There were armadillos in the vicinity, and I had never really had much of a chance to observe these little critters. They looked like something out of the Pleistocene or other prehistoric age. They have long tails and snouts, and an armor shell to protect them. They snuffled around our campsite like little armored pigs, and I wasn't sure what they were after. If one of us startled one of them, it would jump straight up in the air, and run off. I also heard that when threatened they can curl themselves up into impenetrable little balls of armor, but I never saw that. I was a little bit wary to go near them, because I had heard that they can carry the bacteria that causes leprosy. The last thing I wanted was a disease that would cause my extremely helpful extremities and other parts to rot off.
One of our party brought some pot with him, and in the spirit of things we smoked a joint with him. I was a little nervous, thinking that Louisiana State Troopers would show up any minute, bust us, and then I'd have to figure out how to keep myself safe in the Louisiana State Penitentiary or something, but of course I was overimagining things. It was actually quite nice and mellow.
But the real treat, and an all day affair, was getting a 25 pound bag of live crawfish at a local store. We spent pretty much the entire day scrubbing the little guys with toothbrushes to get the mud off, and then throwing them into a pot with crab boil to season them.

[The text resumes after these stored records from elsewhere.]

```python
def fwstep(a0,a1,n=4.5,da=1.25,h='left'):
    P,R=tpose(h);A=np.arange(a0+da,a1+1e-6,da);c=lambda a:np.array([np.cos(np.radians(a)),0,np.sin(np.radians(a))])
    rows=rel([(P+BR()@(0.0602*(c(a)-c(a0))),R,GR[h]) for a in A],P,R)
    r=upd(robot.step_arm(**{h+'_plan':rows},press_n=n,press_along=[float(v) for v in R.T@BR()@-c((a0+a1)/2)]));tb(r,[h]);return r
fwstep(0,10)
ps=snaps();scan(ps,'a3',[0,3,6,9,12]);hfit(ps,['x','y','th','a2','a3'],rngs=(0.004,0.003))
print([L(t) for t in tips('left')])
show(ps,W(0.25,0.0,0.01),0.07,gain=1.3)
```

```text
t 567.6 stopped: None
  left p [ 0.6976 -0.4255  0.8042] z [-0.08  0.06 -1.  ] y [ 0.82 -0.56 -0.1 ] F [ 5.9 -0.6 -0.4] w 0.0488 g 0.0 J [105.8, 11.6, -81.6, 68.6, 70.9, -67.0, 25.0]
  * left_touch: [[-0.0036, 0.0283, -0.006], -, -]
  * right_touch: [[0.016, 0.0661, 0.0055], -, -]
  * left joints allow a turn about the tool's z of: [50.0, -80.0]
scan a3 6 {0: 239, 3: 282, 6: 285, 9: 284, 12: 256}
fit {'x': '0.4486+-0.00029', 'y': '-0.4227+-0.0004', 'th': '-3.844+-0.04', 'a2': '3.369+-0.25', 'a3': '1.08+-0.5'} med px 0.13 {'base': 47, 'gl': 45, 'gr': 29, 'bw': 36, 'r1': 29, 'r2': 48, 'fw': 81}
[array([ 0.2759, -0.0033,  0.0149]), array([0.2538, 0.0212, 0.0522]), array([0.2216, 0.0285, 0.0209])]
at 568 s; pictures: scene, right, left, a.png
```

I kind of hated throwing them into the pot, because I got kind of attached to them, but they made for great eating and there were a lot of them in 25 pounds. Of course, the dead ones got thrown away into the bayou - you have to eat live ones because the fish spoils so quickly in the heat of the day. But there weren't that many dead ones and the feast we had was really nice.
It was definitely a unique experience in camping for me to boil up some crawfish and eat it. I can't remember rightly but I think we may have gone to Mulate's in Breaux Bridge before we left for some Cajun cooking. Mulate's is a pretty famous place, and is also known as a place to hear good Cajun music. It has a branch in New Orleans, but the restaurant in Breaux Bridge is the original. If this is the restaurant that I am thinking of where we ate before we went our separate ways at the end of our camping trip, it is the same place where I learned a very valuable lesson. I will put my lesson on its own line so that you don't make the same mistake:
Michael's Law #52
Never let Louisiana Hot Sauce touch your fingers before you go to the bathroom. You'll begin to feel intense prickly hotness where you really don't want it!
Words to live by, all you Littourati out there.
If you want to know more about Breaux Bridge
Correction to above
Megan informs me that we went to Prejean's in Lafayette after our camping trip, not Mulate's in Breaux Bridge. But if you are in the vicinity, think about visiting either or both of these fine establishments for good Cajun food.